Did you know that visitors to the festival last year drank over 250,000 pints of Guinness? That was probably helped by over 10,000 Irish racing fans who made the trip over the Irish sea to celebrate two Irish favourites: the Cheltenham Festival and St Patrick’s Day.
It’s not just Guinness that gets drunk to excess, with over 120,000 bottles of wine downed during the Festival, including 20,000 bottles of champagne. That was only possible because of over 5 furlongs of temporary drinks counters in force at the Festival.
The amount of money being bet at the Festival is just as staggering, with more than £600,000,000 reported to have been wagered during last year’s Festival. That makes total prize money of over £4,000,000 pale into insignificance.
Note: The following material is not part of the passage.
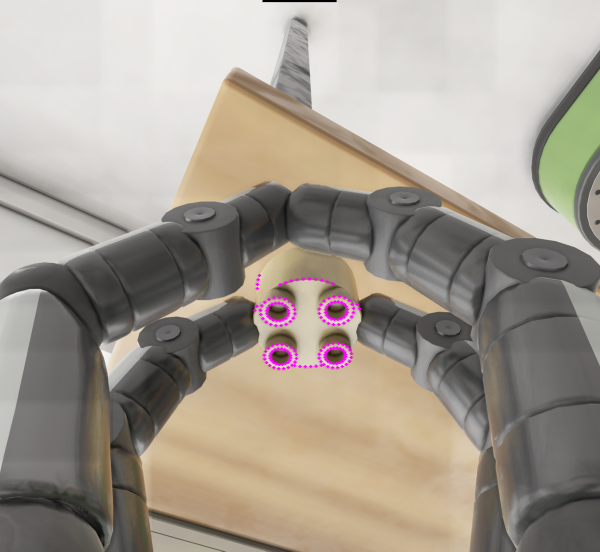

Going back to the racing, and the most successful horse at the Festival isn’t Best Mate, Istabraq or Dawn Run, but is actually Quevega - who won a remarkable 6 consecutive victories in the Mares Hurdle. Golden Miller won 5 consecutive Gold Cups in the 1930s, while Pat Taffe won 4 Gold Cups in his career - the most of any jockey. Jack Kennedy won the Supreme last year at the tender age of just 17, but surprisingly he isn’t the youngest jockey to bag a winner at the Festival, with Bruce Hobbs winning at a few days younger in 1928.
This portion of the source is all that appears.